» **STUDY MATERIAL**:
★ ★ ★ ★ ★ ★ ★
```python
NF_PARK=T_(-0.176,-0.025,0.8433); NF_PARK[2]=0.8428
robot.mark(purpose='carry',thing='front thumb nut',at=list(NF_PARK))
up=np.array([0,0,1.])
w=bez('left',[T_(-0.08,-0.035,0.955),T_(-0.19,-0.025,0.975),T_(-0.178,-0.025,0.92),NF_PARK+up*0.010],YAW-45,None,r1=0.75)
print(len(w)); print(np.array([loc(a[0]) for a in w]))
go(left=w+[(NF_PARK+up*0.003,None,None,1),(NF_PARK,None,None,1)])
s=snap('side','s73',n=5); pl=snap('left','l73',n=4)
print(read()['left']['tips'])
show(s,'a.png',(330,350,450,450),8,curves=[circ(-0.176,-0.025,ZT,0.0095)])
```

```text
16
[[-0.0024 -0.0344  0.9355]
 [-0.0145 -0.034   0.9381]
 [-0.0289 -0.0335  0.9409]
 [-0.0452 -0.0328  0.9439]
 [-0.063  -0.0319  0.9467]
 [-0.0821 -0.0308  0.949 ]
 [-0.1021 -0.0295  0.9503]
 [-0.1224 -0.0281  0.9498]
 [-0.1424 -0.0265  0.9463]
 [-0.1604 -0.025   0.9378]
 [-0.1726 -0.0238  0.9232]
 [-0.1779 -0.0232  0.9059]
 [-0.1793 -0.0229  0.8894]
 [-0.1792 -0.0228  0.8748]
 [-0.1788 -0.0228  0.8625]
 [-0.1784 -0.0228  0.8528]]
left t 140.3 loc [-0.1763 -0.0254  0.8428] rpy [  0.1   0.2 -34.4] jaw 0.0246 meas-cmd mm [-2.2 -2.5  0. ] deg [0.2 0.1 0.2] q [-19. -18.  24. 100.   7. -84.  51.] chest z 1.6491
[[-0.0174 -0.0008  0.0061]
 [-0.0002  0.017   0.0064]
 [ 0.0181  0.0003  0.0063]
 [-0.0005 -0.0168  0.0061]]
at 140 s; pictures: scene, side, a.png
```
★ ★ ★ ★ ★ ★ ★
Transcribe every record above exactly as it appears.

```python
NF_PARK=T_(-0.176,-0.025,0.8433); NF_PARK[2]=0.8428
robot.mark(purpose='carry',thing='front thumb nut',at=list(NF_PARK))
up=np.array([0,0,1.])
w=bez('left',[T_(-0.08,-0.035,0.955),T_(-0.19,-0.025,0.975),T_(-0.178,-0.025,0.92),NF_PARK+up*0.010],YAW-45,None,r1=0.75)
print(len(w)); print(np.array([loc(a[0]) for a in w]))
go(left=w+[(NF_PARK+up*0.003,None,None,1),(NF_PARK,None,None,1)])
s=snap('side','s73',n=5); pl=snap('left','l73',n=4)
print(read()['left']['tips'])
show(s,'a.png',(330,350,450,450),8,curves=[circ(-0.176,-0.025,ZT,0.0095)])
```

```text
16
[[-0.0024 -0.0344  0.9355]
 [-0.0145 -0.034   0.9381]
 [-0.0289 -0.0335  0.9409]
 [-0.0452 -0.0328  0.9439]
 [-0.063  -0.0319  0.9467]
 [-0.0821 -0.0308  0.949 ]
 [-0.1021 -0.0295  0.9503]
 [-0.1224 -0.0281  0.9498]
 [-0.1424 -0.0265  0.9463]
 [-0.1604 -0.025   0.9378]
 [-0.1726 -0.0238  0.9232]
 [-0.1779 -0.0232  0.9059]
 [-0.1793 -0.0229  0.8894]
 [-0.1792 -0.0228  0.8748]
 [-0.1788 -0.0228  0.8625]
 [-0.1784 -0.0228  0.8528]]
left t 140.3 loc [-0.1763 -0.0254  0.8428] rpy [  0.1   0.2 -34.4] jaw 0.0246 meas-cmd mm [-2.2 -2.5  0. ] deg [0.2 0.1 0.2] q [-19. -18.  24. 100.   7. -84.  51.] chest z 1.6491
[[-0.0174 -0.0008  0.0061]
 [-0.0002  0.017   0.0064]
 [ 0.0181  0.0003  0.0063]
 [-0.0005 -0.0168  0.0061]]
at 140 s; pictures: scene, side, a.png
```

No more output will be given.